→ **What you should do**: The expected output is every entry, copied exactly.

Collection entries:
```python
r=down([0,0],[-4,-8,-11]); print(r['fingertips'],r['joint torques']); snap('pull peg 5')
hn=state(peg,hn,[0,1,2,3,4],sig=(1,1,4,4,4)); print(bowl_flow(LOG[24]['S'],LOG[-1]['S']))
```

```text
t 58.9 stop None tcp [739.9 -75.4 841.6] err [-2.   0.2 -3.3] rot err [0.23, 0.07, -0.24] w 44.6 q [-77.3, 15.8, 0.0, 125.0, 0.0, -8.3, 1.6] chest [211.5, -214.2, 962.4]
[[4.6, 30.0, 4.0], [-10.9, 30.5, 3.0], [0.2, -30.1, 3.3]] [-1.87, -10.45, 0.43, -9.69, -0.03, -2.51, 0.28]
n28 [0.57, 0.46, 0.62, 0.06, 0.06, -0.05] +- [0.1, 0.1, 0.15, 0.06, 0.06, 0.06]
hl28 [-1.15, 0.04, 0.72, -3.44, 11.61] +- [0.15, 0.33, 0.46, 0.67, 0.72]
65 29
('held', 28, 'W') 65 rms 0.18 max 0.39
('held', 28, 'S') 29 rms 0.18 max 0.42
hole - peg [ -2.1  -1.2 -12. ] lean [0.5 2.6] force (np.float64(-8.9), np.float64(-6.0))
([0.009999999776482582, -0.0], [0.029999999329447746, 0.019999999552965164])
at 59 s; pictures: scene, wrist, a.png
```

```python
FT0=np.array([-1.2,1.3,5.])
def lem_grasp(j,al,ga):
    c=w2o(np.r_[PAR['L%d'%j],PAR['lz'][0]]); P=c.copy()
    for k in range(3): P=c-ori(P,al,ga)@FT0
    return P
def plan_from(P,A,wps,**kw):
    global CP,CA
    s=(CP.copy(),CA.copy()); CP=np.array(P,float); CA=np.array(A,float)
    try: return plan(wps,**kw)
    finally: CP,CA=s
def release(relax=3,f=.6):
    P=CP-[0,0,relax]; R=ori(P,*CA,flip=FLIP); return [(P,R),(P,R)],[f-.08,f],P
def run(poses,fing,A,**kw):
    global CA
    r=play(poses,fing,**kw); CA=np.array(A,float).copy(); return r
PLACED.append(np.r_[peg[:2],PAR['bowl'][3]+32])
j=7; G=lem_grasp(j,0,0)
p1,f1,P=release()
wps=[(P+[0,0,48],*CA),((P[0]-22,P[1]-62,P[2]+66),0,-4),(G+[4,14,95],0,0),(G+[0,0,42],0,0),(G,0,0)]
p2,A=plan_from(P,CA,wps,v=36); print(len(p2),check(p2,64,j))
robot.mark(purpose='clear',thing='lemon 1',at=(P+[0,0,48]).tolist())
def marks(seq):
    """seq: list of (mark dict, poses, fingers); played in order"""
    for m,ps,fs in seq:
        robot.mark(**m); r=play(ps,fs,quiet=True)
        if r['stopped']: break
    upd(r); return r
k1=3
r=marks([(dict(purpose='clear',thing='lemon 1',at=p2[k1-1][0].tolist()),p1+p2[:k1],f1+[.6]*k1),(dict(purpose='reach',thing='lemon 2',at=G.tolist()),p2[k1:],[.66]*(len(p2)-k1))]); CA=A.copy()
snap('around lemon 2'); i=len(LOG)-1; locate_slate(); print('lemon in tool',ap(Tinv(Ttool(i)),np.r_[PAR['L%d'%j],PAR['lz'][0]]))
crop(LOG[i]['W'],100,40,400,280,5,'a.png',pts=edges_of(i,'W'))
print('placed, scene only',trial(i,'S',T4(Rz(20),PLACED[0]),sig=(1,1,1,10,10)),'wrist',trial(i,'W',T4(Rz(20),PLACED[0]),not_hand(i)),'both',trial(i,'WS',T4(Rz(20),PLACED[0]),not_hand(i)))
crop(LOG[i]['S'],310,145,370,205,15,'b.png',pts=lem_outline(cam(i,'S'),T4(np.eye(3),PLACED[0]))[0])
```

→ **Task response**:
```python
r=down([0,0],[-4,-8,-11]); print(r['fingertips'],r['joint torques']); snap('pull peg 5')
hn=state(peg,hn,[0,1,2,3,4],sig=(1,1,4,4,4)); print(bowl_flow(LOG[24]['S'],LOG[-1]['S']))
```

```text
t 58.9 stop None tcp [739.9 -75.4 841.6] err [-2.   0.2 -3.3] rot err [0.23, 0.07, -0.24] w 44.6 q [-77.3, 15.8, 0.0, 125.0, 0.0, -8.3, 1.6] chest [211.5, -214.2, 962.4]
[[4.6, 30.0, 4.0], [-10.9, 30.5, 3.0], [0.2, -30.1, 3.3]] [-1.87, -10.45, 0.43, -9.69, -0.03, -2.51, 0.28]
n28 [0.57, 0.46, 0.62, 0.06, 0.06, -0.05] +- [0.1, 0.1, 0.15, 0.06, 0.06, 0.06]
hl28 [-1.15, 0.04, 0.72, -3.44, 11.61] +- [0.15, 0.33, 0.46, 0.67, 0.72]
65 29
('held', 28, 'W') 65 rms 0.18 max 0.39
('held', 28, 'S') 29 rms 0.18 max 0.42
hole - peg [ -2.1  -1.2 -12. ] lean [0.5 2.6] force (np.float64(-8.9), np.float64(-6.0))
([0.009999999776482582, -0.0], [0.029999999329447746, 0.019999999552965164])
at 59 s; pictures: scene, wrist, a.png
```

```python
FT0=np.array([-1.2,1.3,5.])
def lem_grasp(j,al,ga):
    c=w2o(np.r_[PAR['L%d'%j],PAR['lz'][0]]); P=c.copy()
    for k in range(3): P=c-ori(P,al,ga)@FT0
    return P
def plan_from(P,A,wps,**kw):
    global CP,CA
    s=(CP.copy(),CA.copy()); CP=np.array(P,float); CA=np.array(A,float)
    try: return plan(wps,**kw)
    finally: CP,CA=s
def release(relax=3,f=.6):
    P=CP-[0,0,relax]; R=ori(P,*CA,flip=FLIP); return [(P,R),(P,R)],[f-.08,f],P
def run(poses,fing,A,**kw):
    global CA
    r=play(poses,fing,**kw); CA=np.array(A,float).copy(); return r
PLACED.append(np.r_[peg[:2],PAR['bowl'][3]+32])
j=7; G=lem_grasp(j,0,0)
p1,f1,P=release()
wps=[(P+[0,0,48],*CA),((P[0]-22,P[1]-62,P[2]+66),0,-4),(G+[4,14,95],0,0),(G+[0,0,42],0,0),(G,0,0)]
p2,A=plan_from(P,CA,wps,v=36); print(len(p2),check(p2,64,j))
robot.mark(purpose='clear',thing='lemon 1',at=(P+[0,0,48]).tolist())
def marks(seq):
    """seq: list of (mark dict, poses, fingers); played in order"""
    for m,ps,fs in seq:
        robot.mark(**m); r=play(ps,fs,quiet=True)
        if r['stopped']: break
    upd(r); return r
k1=3
r=marks([(dict(purpose='clear',thing='lemon 1',at=p2[k1-1][0].tolist()),p1+p2[:k1],f1+[.6]*k1),(dict(purpose='reach',thing='lemon 2',at=G.tolist()),p2[k1:],[.66]*(len(p2)-k1))]); CA=A.copy()
snap('around lemon 2'); i=len(LOG)-1; locate_slate(); print('lemon in tool',ap(Tinv(Ttool(i)),np.r_[PAR['L%d'%j],PAR['lz'][0]]))
crop(LOG[i]['W'],100,40,400,280,5,'a.png',pts=edges_of(i,'W'))
print('placed, scene only',trial(i,'S',T4(Rz(20),PLACED[0]),sig=(1,1,1,10,10)),'wrist',trial(i,'W',T4(Rz(20),PLACED[0]),not_hand(i)),'both',trial(i,'WS',T4(Rz(20),PLACED[0]),not_hand(i)))
crop(LOG[i]['S'],310,145,370,205,15,'b.png',pts=lem_outline(cam(i,'S'),T4(np.eye(3),PLACED[0]))[0])
```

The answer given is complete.